While the proportion of youth households (15-24) with debt has fallen from 20% in 2006 versus 9% in 2018, the average housing debt for an indebted 15– 24-year-old’s household has grown by 60%.
This suggests that the much higher rate of job losses for this age group could lead to pockets of housing stress.
People aged 25-34 were also less likely to have housing debt in 2018 compared with 2006, but had higher median owner-occupier housing debt and an above-average rate of job losses.
Renters are less likely to have significant savings than home owners, and are more likely to experience financial stress.
In an RBA survey in 2018, it was shown that over 60% of renters had less than three months’ liquidity (ie savings in a bank account, cash investments, equity investments), while almost 40% of indebted homeowners had less than three months’ savings.

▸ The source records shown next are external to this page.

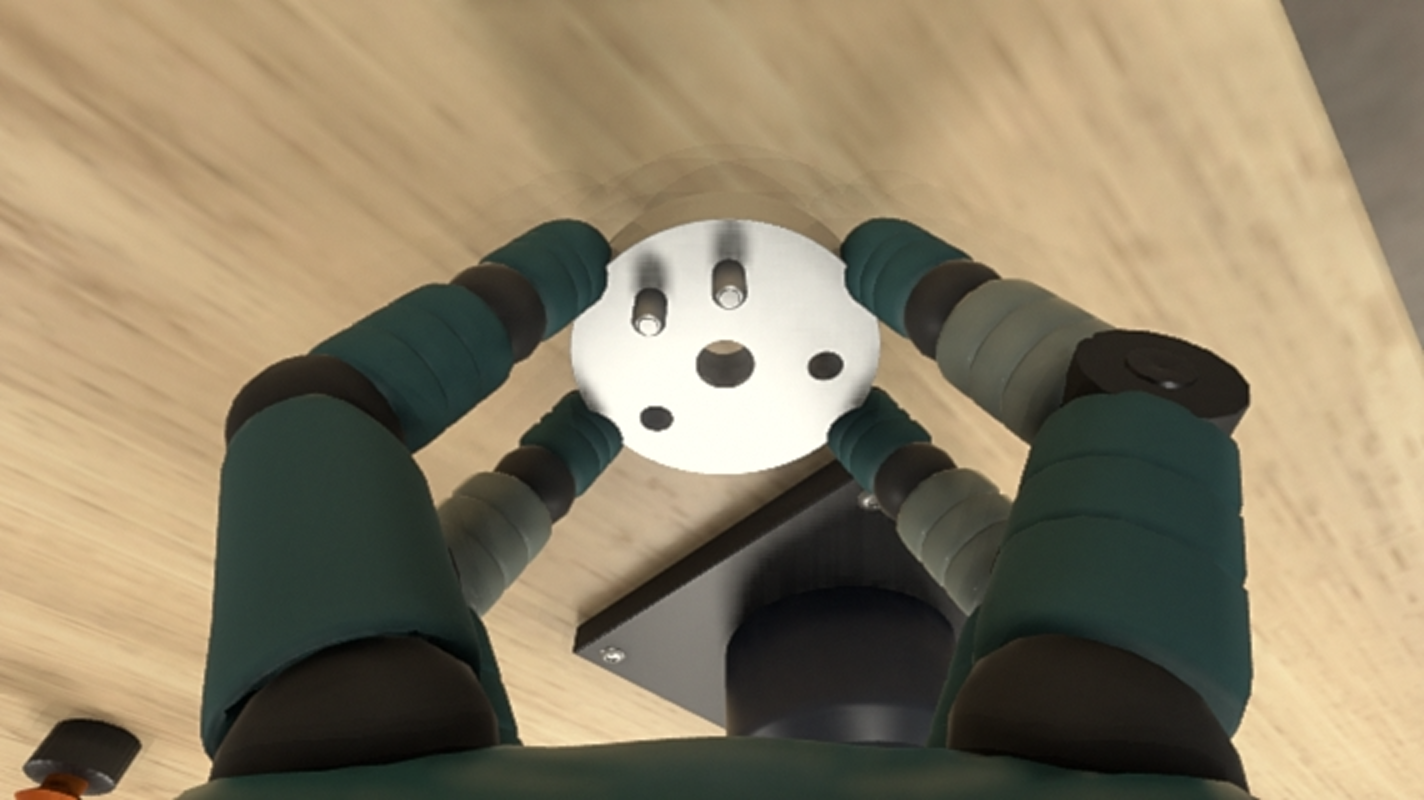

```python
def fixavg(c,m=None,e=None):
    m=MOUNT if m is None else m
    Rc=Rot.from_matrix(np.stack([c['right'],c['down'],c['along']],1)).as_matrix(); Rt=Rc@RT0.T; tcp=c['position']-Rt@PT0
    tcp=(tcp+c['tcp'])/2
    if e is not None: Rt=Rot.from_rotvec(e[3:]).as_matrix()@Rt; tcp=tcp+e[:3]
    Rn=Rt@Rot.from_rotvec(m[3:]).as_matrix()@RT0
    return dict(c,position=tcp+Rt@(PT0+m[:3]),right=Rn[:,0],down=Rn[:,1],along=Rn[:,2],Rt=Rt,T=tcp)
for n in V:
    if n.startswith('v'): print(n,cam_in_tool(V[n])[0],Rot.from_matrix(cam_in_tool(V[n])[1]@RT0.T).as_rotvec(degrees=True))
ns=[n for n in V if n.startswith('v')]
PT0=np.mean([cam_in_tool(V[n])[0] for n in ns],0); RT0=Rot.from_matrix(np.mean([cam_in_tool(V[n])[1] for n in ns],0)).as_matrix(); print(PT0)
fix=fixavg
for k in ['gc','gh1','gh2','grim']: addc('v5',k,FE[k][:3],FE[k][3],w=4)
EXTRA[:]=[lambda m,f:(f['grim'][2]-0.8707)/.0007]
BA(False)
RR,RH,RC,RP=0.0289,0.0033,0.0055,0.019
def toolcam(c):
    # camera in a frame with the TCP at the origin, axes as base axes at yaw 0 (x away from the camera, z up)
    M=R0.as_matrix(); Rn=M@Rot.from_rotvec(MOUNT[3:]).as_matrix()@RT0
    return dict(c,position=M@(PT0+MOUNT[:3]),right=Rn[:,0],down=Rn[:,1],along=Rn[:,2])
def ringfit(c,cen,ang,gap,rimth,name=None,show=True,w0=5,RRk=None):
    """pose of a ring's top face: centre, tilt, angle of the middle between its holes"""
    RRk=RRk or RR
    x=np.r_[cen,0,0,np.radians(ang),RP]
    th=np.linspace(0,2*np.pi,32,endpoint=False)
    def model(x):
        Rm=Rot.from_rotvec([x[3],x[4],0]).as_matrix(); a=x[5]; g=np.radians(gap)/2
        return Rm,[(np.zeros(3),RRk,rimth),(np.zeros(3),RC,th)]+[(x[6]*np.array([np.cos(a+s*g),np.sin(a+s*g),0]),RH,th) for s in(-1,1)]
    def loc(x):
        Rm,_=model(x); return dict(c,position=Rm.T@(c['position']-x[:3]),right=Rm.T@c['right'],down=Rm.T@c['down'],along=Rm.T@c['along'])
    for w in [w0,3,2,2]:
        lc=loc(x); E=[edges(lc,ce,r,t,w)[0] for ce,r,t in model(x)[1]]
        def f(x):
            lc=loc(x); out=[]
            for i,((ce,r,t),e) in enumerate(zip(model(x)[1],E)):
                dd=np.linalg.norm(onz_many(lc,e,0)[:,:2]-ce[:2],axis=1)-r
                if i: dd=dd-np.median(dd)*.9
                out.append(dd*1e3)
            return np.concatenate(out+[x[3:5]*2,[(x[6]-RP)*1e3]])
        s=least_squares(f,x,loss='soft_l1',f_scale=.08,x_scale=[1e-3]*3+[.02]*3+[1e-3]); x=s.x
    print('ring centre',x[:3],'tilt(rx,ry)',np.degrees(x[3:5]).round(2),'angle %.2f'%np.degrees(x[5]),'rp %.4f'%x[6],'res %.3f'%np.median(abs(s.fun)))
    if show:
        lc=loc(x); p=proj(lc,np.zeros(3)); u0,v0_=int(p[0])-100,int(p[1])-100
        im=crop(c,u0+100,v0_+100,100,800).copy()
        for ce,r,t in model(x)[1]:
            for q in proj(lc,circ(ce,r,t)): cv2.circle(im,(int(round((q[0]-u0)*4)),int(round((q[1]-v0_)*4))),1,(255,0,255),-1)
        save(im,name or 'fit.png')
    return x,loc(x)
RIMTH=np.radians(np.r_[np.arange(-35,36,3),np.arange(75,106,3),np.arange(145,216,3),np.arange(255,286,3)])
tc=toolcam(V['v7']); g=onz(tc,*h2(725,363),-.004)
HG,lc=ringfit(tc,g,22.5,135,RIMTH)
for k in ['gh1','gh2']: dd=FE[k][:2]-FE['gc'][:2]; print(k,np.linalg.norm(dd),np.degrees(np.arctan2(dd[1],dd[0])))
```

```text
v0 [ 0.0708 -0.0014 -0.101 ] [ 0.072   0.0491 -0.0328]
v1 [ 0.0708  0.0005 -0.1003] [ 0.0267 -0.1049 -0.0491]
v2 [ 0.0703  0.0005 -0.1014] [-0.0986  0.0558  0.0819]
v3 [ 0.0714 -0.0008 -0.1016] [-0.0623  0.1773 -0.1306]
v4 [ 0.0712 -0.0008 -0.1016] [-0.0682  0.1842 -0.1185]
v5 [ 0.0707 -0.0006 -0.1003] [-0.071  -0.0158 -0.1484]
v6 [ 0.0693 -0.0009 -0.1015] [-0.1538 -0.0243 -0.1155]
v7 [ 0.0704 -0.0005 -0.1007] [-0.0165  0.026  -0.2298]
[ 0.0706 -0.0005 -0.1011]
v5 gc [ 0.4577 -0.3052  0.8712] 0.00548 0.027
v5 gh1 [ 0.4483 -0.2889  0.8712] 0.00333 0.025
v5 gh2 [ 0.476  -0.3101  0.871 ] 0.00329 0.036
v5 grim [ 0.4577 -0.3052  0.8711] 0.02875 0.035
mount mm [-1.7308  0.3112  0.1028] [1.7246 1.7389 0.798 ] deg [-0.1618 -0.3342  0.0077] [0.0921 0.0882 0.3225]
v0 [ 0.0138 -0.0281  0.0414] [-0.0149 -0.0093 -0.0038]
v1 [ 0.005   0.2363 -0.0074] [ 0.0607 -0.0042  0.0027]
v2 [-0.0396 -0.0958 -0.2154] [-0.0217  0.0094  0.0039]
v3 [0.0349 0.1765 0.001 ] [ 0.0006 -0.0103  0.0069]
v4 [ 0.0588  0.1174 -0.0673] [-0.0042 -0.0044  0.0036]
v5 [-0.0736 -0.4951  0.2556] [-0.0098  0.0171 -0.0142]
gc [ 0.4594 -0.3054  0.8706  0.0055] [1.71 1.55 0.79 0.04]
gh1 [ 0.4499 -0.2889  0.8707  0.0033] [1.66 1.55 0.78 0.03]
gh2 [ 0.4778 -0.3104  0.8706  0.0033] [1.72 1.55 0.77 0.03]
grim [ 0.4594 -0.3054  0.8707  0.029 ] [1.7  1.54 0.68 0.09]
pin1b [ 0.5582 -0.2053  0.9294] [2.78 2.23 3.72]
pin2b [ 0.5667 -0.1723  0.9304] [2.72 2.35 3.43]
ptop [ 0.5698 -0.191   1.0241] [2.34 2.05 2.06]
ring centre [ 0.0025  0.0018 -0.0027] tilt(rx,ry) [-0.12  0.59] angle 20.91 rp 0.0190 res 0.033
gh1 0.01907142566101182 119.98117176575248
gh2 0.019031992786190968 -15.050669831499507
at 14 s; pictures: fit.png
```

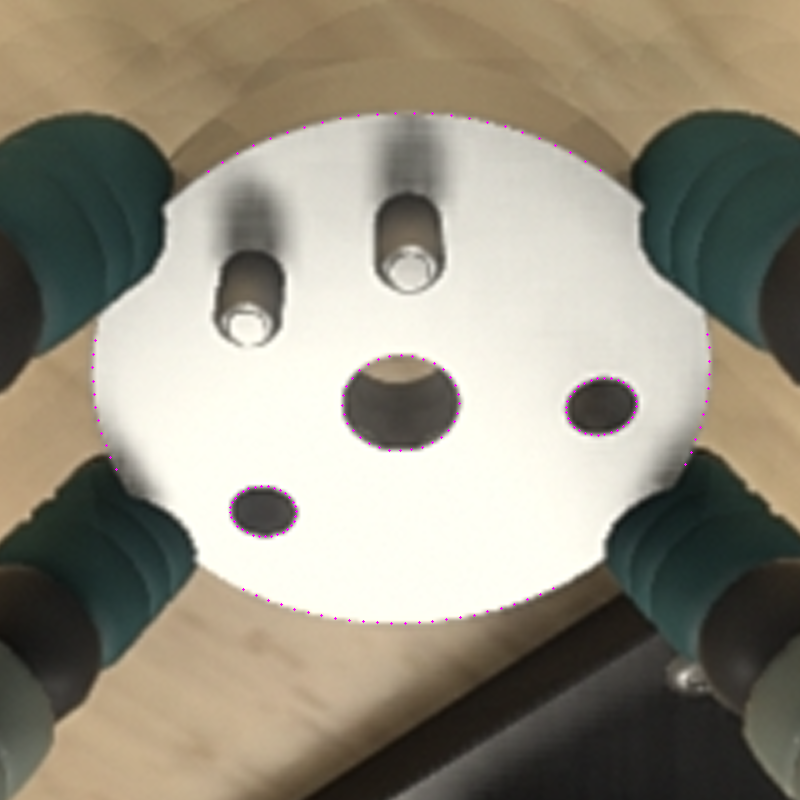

The share of gross household income dedicated to rent payments in Australia was 28.5% in June 2019, with capital city rents accounting for 27.8% of gross income, and regional rents accounting for 30.3% of gross income.
The composition of renters has gradually moved towards lower income households.
Between 1994 and 1996, 34% of private renter households were in the bottom 40% of income earning households (based on equalised income deciles).
This increased to 38% between 2015 and 2018. At the same time, the price of rental properties has increased substantially, particularly in capital cities, increasing the incidence of rental housing stress (spending 30%+ of income on rent).
The proportion of low income households in rental stress rose from 35% in 2007-08 to 43% in 2017-18.
Most of that rise was in capital cities, where the proportion of low income households under rental stress rose from 38% in 2007-08 to 48% in 2017-18.
Recipients of Commonwealth Rental Assistance are often in rental stress.
Without the assistance, 68% of recipients would have been in rental stress; but 40% were still in rental stress even with the assistance and, as with the total population of low income households, most of those lived in capital cities.
While the life-saving pandemic shutdowns have put downward pressure on rents, renters have also become more likely to experience income disruption.
For example, over the lockdowns of 15 March to 30 May 2020, the share of jobs lost in hospitality was 25.4%; and almost 40% of hospitality workers are renters.
Key industries hit hardest by shutdowns are also more likely to include liquidity-constrained workers.
Housing costs for employee households and government transfer households have both risen around 58% since 2008, outpacing average weekly earnings (44%) and transfer income growth.
So the share of either source of income that is spent on housing has risen.
While those on unemployment benefits are currently receiving a JobSeeker Coronavirus supplement of $550 per fortnight, this is set to expire in September.
The end of fiscal support to households, including JobKeeper and JobSeeker, will increase the likelihood of lower income households and government benefit recipients falling into, or magnifying existing, housing and financial stress.
The government is conscious of this issue and in our view seems likely to lift the base JobSeeker payment and extend the JobKeeper payment in some limited form.
But it seems inevitable, given the size of crisis-related income shocks, that more households will face a period of rental stress.